Berlin-based artist Katharina Grosse is known for her immersive environments in which draped fabrics and rocks and stones sprayed in bright and vivid colours form visually striking alien-like sets.
Throughout the years Grosse's practice developed, transitioning from canvas to space: the artist moved from one main principle, the fact that a painting can land anywhere, "on an egg, in the crook of the arm, along a train platform, in snow and ice, or on the beach," as she states.
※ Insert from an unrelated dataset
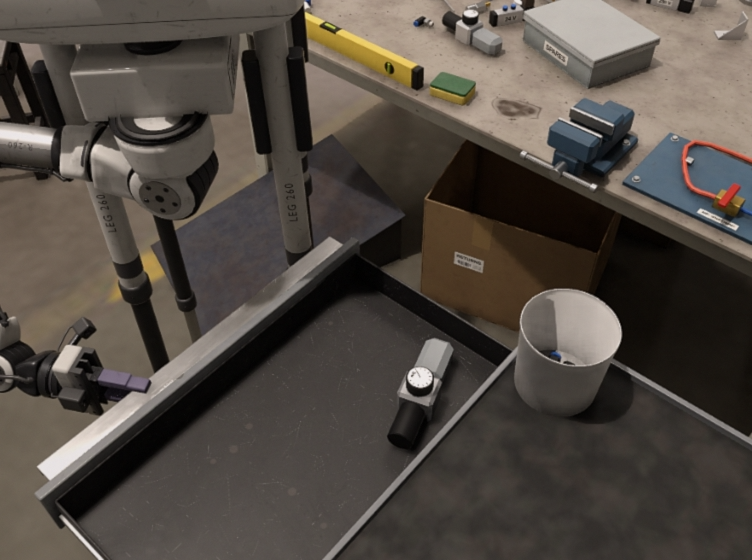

She therefore gradually eliminated the canvas and opted to create artificial site-specific three-dimensional works using an industrial air compressor, a spray gun and mounds of pigmented dirt, a technique that allows her to control the trajectory of the aerosol in paint in a planned way, establishing a connection between the body of the artist and the surrounding space. In this way Grosse also alters reality and the familiar shapes of objects, destroying their functions, attributions, and hierarchies.
When you find yourself surrounded by her works that often comprise piles of soil and rubble, draped textiles and blocks of Styrofoam carved into shapes that resemble fragments of meteorites, you don't know if you're standing in a real environment or in a virtual one as Grosse's colours are usually extremely vivid and bright and point at digitally enhanced nuances.
Last month Grosse opened her first solo show in China: curated by Venus Lau, "Mumbling Mud" develops at the basement level of the K11 art museum (K11 Art Mall, 300 Huaihai Road Central) in Shanghai (until 24th February 2019; the show will then tour through the chi K11 art spaces in other major cities in the country, including Guangzhou and Wuhan).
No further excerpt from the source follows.